Por trás dos cascos deixados no mar, há histórias curiosas, mistérios e até
tragédias.
Parte dessas informações são contadas no “Atlas de Naufrágios do Ceará”, elaborado por Marcus
Davis, mestre em Ciências Marinhas Tropicais e mergulhador profissional, e
Augusto César Bastos, arqueólogo subaquático e membro do Instituto Histórico,
Geográfico e Antropológico do Ceará. Publicado em 2015, a obra reúne material
fotográfico e documental dos navios e é baseada em informações da Marinha e de
jornais locais.
"Os navios ficam perdidos no fundo do mar e
ficam como cápsulas do tempo", destaca Marcus.
O Atlas não apenas mapeia embarcações submersas,
mas também resgata memórias que, de outra forma, poderiam ser esquecidas no
fundo do mar. Cada navio carrega consigo um passado único, marcado por
desafios, acidentes e, em alguns casos, mistérios não totalmente esclarecidos.

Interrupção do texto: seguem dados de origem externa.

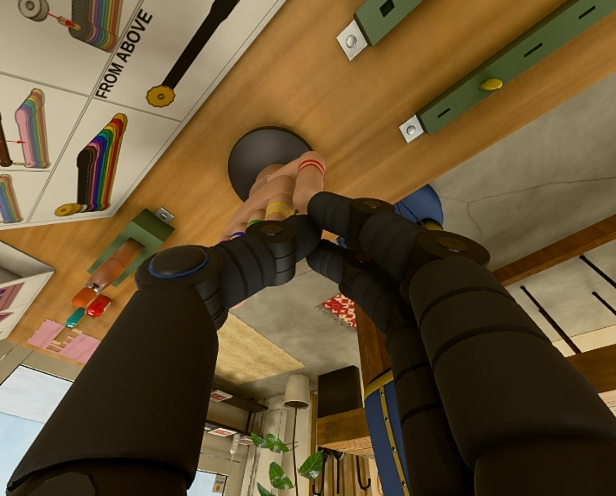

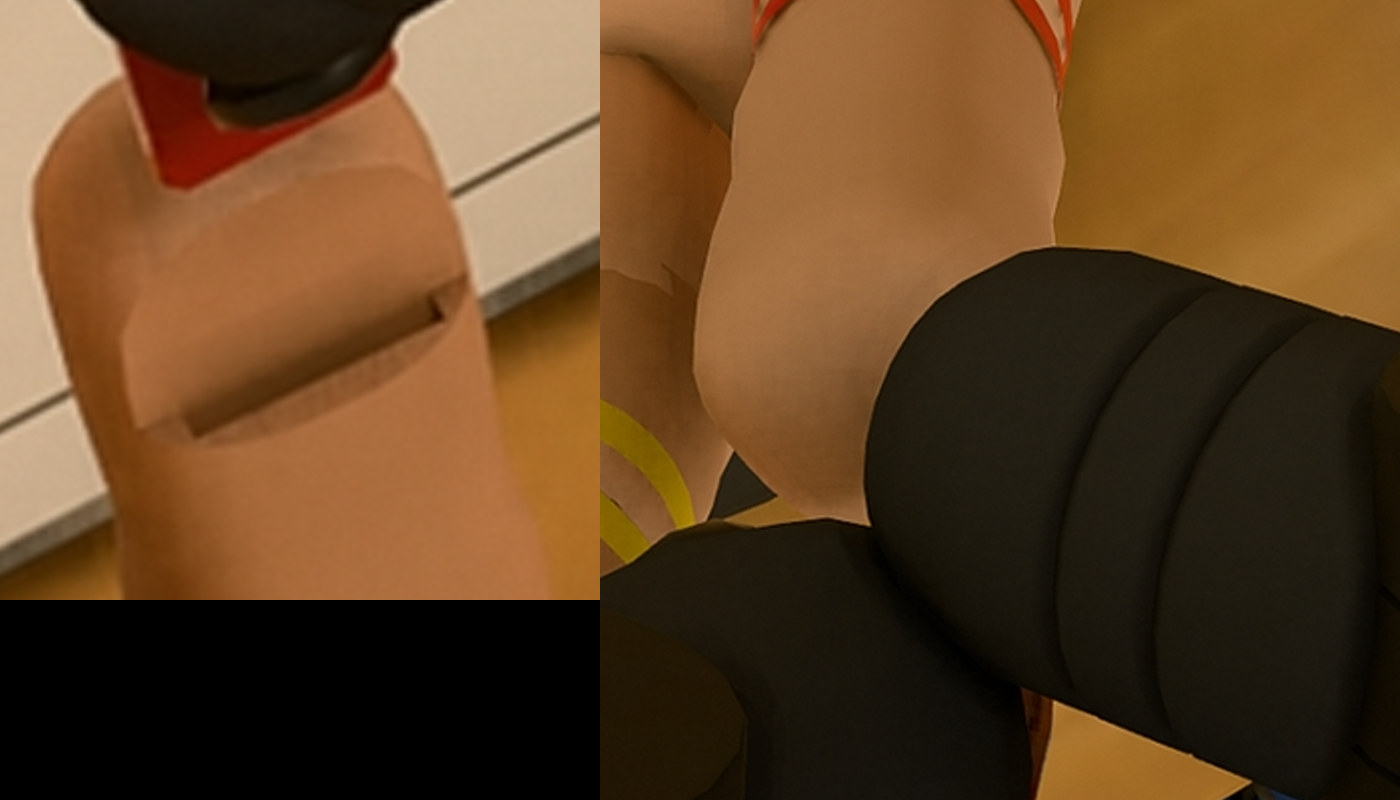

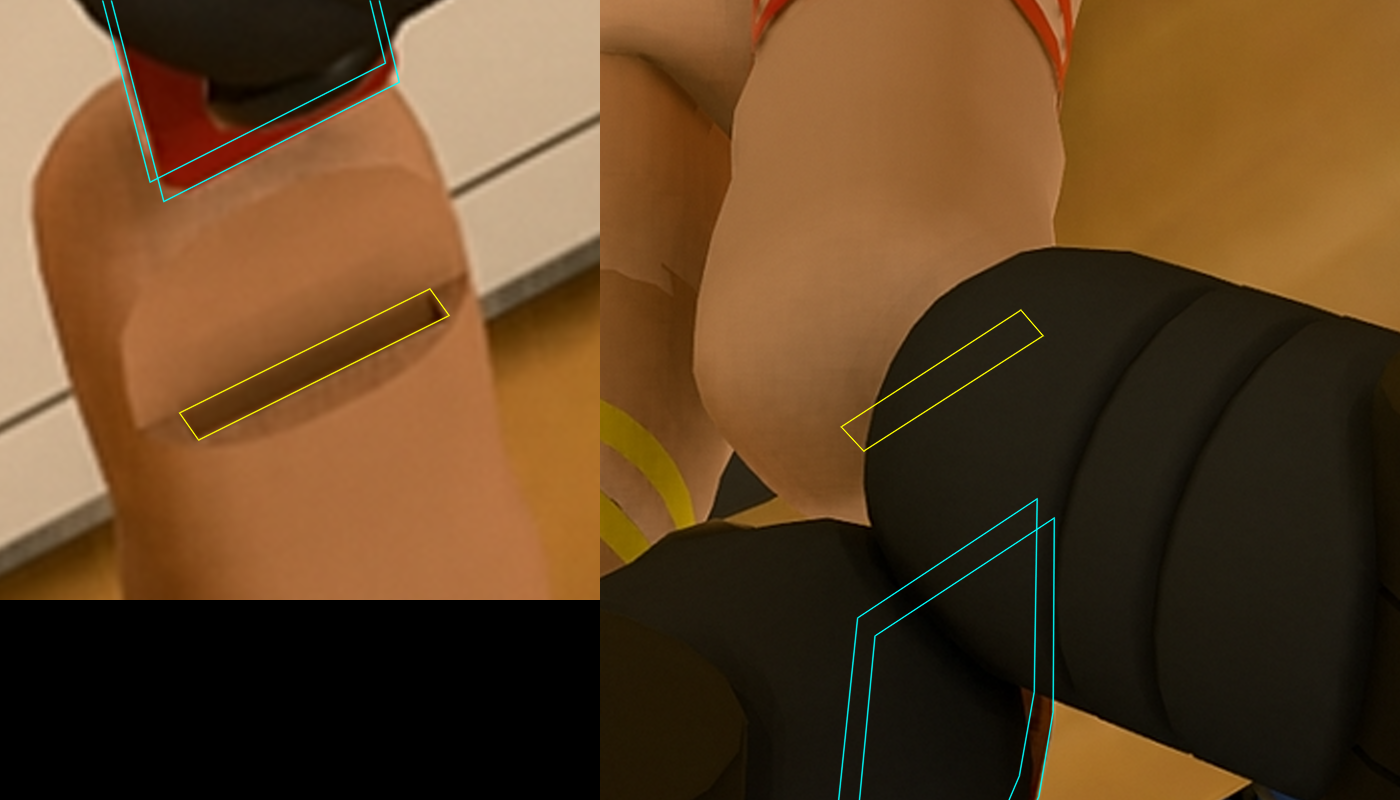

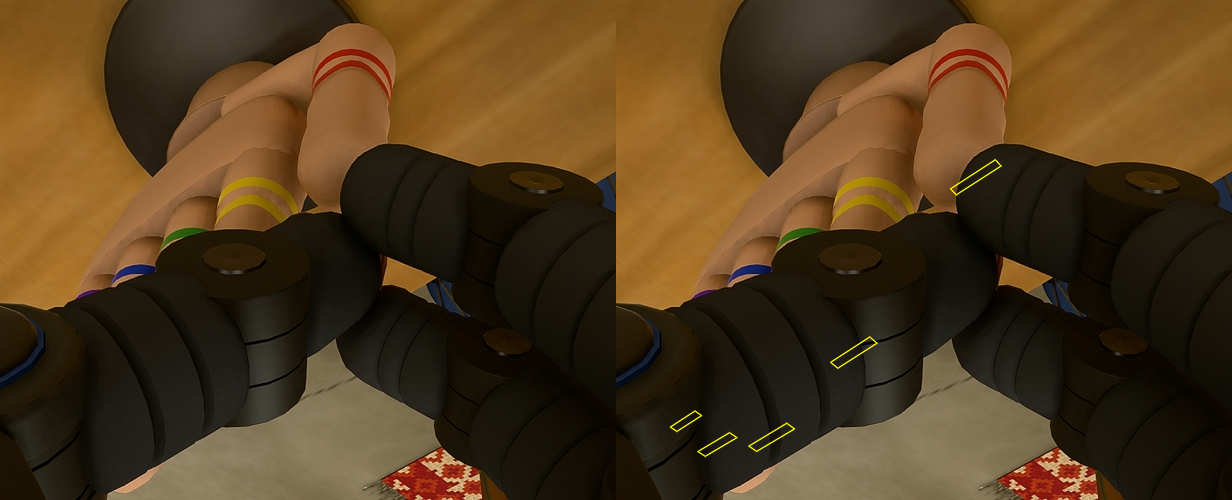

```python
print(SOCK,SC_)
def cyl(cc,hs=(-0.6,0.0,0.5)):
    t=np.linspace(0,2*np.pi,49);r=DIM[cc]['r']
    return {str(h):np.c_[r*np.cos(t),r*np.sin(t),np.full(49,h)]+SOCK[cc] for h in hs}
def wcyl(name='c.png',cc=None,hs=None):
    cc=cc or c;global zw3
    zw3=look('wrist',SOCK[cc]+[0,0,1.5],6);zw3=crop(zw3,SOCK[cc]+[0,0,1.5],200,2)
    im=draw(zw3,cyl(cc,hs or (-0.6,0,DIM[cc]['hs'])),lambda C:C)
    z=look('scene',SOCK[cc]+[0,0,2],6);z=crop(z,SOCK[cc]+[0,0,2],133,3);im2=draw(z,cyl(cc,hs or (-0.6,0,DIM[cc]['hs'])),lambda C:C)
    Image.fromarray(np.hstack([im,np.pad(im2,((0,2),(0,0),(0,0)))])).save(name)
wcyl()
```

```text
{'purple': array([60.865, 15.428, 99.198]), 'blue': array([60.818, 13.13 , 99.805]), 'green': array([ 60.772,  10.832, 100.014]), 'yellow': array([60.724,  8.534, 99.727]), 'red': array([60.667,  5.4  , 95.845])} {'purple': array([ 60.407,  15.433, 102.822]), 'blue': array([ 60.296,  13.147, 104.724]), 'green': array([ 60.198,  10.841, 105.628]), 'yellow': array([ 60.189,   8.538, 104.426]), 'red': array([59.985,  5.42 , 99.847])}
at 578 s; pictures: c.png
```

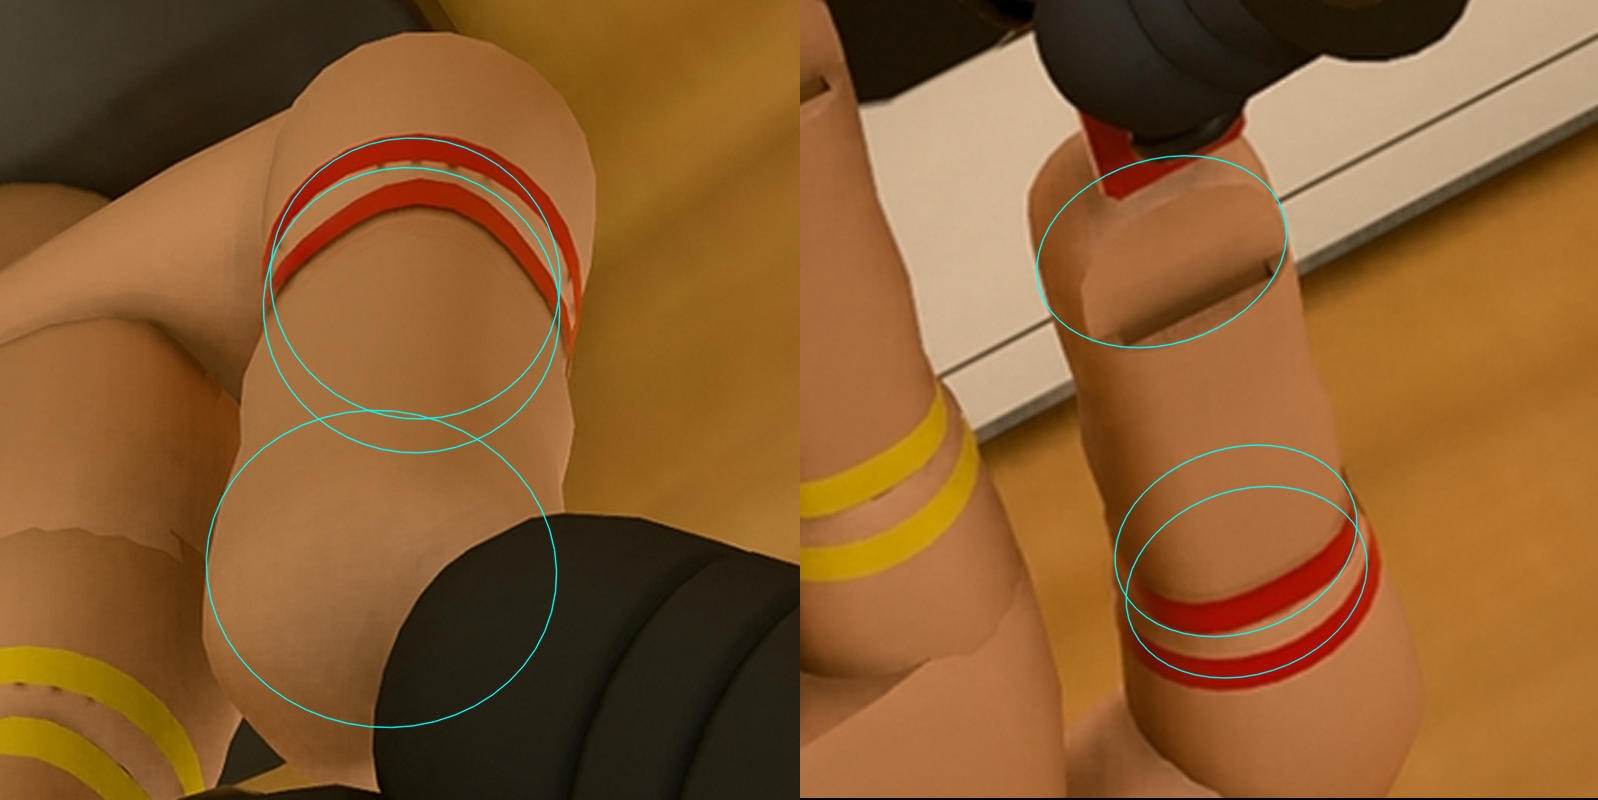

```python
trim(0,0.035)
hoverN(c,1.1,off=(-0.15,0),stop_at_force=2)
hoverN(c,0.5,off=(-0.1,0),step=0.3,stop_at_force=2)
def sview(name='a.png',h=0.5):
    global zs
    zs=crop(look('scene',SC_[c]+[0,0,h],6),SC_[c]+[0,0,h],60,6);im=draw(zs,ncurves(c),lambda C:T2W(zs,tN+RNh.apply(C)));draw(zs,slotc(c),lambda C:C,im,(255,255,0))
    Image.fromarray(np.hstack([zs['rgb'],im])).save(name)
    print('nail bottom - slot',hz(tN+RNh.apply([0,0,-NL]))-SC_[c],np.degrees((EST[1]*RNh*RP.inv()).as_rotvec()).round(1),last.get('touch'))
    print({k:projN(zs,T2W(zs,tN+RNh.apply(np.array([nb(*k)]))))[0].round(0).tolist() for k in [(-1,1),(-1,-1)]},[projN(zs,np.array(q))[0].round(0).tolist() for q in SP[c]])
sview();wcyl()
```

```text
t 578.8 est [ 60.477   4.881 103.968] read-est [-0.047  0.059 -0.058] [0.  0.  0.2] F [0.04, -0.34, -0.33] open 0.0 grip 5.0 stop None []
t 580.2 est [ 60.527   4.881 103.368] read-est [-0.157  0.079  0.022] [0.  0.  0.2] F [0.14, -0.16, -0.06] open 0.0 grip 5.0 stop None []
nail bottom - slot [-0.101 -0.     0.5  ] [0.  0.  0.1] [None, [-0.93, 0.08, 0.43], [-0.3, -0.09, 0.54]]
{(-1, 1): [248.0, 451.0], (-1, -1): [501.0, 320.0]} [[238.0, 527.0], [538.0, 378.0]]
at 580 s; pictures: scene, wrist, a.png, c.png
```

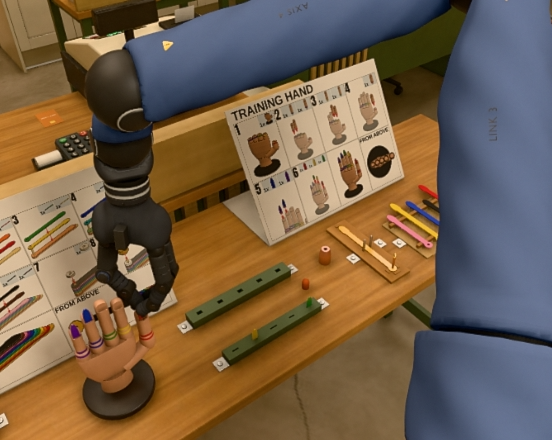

Naufrágios são registros guardados da história. Através deles podemos
compreender melhor nossos hábitos, nossas tecnologias e tipos de embarcações. É
através deles que se torna possível reconstruir a história, quase sempre
trágica, com mortes e perda de cargas e embarcações. — Augusto César Bastos
>>> A seguir, conheça algumas das
histórias contadas pelos pesquisadores e os detalhes que tornam esses
naufrágios parte da identidade marítima do Ceará.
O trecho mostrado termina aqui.